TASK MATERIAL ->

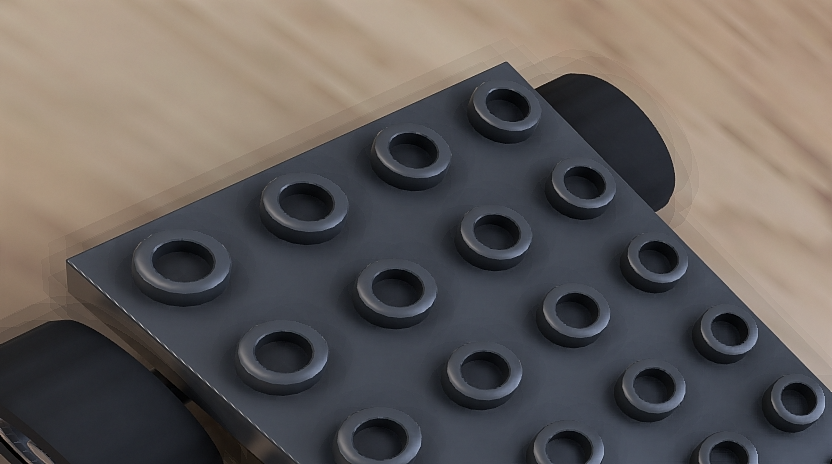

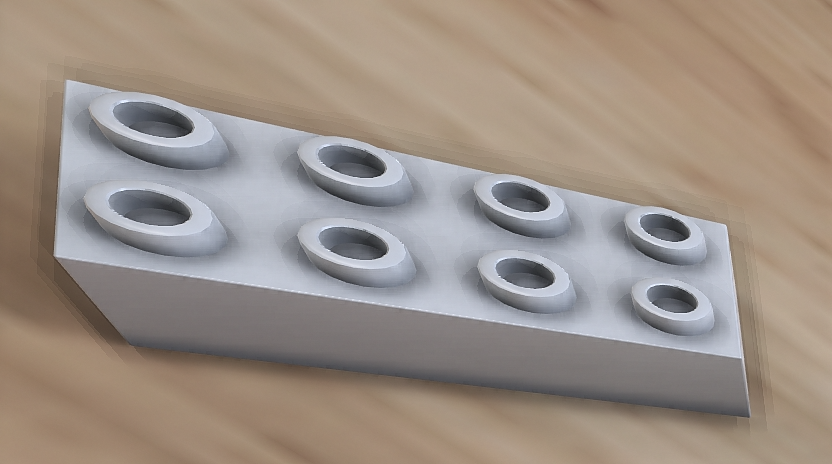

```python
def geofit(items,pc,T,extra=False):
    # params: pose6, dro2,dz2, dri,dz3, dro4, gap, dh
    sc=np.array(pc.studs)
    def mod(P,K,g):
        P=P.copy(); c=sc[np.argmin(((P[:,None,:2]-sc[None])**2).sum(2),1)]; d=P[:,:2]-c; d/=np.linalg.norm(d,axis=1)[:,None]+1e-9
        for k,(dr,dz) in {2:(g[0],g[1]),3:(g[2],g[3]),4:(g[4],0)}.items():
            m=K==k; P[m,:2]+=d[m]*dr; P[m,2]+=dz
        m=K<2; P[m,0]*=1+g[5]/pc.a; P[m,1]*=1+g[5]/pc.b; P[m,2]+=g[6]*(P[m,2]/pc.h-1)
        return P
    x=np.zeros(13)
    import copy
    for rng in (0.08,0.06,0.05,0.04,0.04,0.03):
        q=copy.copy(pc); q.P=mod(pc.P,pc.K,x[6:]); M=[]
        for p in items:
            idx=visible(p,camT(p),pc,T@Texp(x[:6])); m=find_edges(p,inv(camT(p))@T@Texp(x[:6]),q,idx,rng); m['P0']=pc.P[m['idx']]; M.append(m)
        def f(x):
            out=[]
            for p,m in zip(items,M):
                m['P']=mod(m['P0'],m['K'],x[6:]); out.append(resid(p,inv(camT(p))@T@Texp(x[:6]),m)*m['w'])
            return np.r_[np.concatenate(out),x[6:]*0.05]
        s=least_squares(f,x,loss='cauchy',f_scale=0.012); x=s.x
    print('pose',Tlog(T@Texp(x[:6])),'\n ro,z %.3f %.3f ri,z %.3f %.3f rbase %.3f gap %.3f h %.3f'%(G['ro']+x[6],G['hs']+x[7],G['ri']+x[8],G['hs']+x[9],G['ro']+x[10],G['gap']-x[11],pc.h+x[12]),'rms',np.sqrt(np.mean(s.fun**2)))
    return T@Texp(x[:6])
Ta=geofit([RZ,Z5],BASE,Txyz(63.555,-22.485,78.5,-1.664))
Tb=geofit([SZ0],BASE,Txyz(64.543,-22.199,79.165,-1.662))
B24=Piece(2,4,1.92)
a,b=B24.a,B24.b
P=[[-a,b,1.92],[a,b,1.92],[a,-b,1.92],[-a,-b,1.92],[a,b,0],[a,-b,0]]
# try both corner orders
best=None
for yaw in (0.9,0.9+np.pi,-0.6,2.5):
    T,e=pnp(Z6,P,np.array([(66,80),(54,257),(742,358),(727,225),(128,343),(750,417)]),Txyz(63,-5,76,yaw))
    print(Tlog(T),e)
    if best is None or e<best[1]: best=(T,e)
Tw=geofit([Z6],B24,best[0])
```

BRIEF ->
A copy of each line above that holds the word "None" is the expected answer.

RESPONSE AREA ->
        P=P.copy(); c=sc[np.argmin(((P[:,None,:2]-sc[None])**2).sum(2),1)]; d=P[:,:2]-c; d/=np.linalg.norm(d,axis=1)[:,None]+1e-9
best=None
    if best is None or e<best[1]: best=(T,e)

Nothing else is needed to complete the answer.